DA FISCALIZAÇÃO À RESILIÊNCIA: COMO O CONTROLE EXTERNO PODE CONTRIBUIR PARA POLÍTICAS PÚBLICAS DE REDUÇÃO DE RISCOS E DESASTRES
DOI:
https://doi.org/10.56238/revgeov17n6-042Palavras-chave:
Controle Externo, Resiliência, Defesa Civil, Tribunal de ContasResumo
Os desastres causados por eventos extremos decorrentes das mudanças climáticas tendem a aumentar, de forma que as estruturas voltadas ao atendimento devem se preparar adequadamente para desenvolver ações de redução de riscos e resposta aos eventos. Todavia, estudos que analisam a realidade brasileira mostram que as estruturas de defesa civil ainda possuem muitas deficiências. Os Tribunais de Contas são órgãos de controle externo responsáveis pela auditoria das contas previamente à análise do Legislativo. O processo de avaliação destes tribunais tem evoluído para formatos mais qualitativos, o que pode induzir a adoção de políticas públicas.

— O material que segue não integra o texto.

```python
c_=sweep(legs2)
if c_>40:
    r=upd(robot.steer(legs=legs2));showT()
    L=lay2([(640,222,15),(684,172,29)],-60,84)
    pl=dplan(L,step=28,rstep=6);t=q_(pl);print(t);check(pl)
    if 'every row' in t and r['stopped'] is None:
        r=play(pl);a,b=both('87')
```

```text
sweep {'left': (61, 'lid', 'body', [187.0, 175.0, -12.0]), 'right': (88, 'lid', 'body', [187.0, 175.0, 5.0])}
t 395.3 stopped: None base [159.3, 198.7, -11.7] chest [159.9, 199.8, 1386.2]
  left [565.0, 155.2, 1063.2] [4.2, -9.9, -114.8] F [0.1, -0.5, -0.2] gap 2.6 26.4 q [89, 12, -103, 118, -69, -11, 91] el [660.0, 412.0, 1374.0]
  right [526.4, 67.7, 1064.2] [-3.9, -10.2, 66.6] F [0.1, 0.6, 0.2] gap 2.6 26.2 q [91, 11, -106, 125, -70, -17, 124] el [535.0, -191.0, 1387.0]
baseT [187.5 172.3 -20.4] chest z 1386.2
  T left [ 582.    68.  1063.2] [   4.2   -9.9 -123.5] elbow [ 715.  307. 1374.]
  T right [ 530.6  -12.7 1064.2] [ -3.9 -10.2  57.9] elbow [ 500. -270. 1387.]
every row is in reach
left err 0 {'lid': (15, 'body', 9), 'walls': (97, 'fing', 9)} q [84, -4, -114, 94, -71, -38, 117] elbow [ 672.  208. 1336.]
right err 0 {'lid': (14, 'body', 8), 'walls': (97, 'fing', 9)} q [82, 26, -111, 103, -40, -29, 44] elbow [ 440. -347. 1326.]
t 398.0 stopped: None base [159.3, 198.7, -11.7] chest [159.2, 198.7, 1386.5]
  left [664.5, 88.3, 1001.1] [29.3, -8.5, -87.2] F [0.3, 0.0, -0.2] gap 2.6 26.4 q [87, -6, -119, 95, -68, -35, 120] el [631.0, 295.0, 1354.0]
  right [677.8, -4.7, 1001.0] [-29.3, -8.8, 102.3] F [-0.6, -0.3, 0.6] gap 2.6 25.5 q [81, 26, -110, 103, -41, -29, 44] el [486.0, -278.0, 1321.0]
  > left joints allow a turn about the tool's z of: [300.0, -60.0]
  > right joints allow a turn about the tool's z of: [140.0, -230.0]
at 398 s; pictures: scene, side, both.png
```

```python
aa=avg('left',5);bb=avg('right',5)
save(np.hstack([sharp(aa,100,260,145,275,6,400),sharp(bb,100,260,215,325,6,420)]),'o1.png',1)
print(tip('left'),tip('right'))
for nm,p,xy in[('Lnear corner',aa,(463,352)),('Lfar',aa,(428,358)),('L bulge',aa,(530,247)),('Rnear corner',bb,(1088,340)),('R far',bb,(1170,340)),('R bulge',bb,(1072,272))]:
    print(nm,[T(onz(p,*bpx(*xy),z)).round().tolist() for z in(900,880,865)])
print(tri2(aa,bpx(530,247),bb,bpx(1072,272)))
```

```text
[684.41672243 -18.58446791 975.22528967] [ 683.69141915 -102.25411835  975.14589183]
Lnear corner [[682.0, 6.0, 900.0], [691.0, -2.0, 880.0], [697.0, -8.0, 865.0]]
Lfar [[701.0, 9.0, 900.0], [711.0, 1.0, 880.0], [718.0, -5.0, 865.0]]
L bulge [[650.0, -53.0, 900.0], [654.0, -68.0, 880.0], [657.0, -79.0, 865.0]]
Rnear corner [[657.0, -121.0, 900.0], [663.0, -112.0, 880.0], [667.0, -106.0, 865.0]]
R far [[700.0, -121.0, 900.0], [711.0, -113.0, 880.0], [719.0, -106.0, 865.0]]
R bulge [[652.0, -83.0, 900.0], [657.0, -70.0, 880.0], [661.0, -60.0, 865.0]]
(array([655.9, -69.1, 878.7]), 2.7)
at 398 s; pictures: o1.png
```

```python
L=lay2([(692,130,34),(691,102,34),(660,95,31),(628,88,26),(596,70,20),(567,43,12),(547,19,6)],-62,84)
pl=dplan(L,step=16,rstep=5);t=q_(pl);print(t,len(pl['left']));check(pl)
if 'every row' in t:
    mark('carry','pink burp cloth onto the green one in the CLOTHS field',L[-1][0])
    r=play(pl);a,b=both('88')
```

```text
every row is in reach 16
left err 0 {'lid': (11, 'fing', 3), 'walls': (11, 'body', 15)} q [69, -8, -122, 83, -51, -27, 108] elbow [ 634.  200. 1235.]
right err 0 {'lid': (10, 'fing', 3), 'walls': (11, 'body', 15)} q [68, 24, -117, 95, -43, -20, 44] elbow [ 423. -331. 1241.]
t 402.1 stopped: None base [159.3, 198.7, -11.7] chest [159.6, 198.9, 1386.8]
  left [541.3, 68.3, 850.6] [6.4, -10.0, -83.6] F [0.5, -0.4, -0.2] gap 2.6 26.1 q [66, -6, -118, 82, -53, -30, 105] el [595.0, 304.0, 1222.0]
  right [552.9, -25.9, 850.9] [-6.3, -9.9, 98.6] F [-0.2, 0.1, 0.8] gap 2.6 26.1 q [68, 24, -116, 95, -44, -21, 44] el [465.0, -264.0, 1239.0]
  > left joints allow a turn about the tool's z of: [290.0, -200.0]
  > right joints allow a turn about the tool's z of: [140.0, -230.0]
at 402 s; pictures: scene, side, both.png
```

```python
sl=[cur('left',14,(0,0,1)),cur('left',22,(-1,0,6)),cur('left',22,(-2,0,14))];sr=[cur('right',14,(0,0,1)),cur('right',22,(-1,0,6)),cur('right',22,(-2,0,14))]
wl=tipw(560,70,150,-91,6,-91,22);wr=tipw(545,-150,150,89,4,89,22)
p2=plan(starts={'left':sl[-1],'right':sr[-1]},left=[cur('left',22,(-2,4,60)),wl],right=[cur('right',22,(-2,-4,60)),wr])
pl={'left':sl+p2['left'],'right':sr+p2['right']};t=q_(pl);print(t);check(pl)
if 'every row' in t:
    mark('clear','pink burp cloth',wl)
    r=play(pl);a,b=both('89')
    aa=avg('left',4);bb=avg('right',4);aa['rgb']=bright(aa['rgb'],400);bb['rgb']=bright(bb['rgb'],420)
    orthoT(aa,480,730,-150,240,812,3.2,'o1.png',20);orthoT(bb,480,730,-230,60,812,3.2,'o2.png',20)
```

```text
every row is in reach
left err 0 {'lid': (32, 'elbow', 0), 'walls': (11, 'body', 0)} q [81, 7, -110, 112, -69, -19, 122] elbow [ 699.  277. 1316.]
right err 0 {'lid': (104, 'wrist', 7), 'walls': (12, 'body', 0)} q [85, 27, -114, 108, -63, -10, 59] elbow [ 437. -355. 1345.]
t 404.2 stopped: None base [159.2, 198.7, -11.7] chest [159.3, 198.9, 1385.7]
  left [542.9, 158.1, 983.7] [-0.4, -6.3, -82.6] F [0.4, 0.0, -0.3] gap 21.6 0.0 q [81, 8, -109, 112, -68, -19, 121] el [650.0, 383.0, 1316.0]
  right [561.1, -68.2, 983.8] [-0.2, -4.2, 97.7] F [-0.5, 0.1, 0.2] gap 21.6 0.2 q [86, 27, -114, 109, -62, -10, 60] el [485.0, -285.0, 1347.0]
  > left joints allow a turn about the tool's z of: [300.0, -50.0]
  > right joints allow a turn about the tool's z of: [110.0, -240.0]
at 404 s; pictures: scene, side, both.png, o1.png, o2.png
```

O Tribunal de Contas do Paraná implementou o ProGov, que modifica a forma de avaliação das contas municipais. Este estudo analisou a avaliação das contas dos municípios do Núcleo Urbano de Curitiba para a temática de Defesa Civil a partir dos parâmetros presentes no questionário do Tribunal de Contas, levando em consideração o Marco de Sendai e a Política Nacional de Proteção e Defesa Civil. Identificou-se que os municípios possuem grandes defasagens em quesitos relacionados ao planejamento e às informações e sistemas. Deficiências na estrutura institucional também foram identificadas. Concluiu-se que o modelo de avaliação do ProGov, que incorpora vários requisitos das normativas nacional e internacional, possui a capacidade de influenciar positivamente na melhoria das políticas públicas de proteção e defesa civil.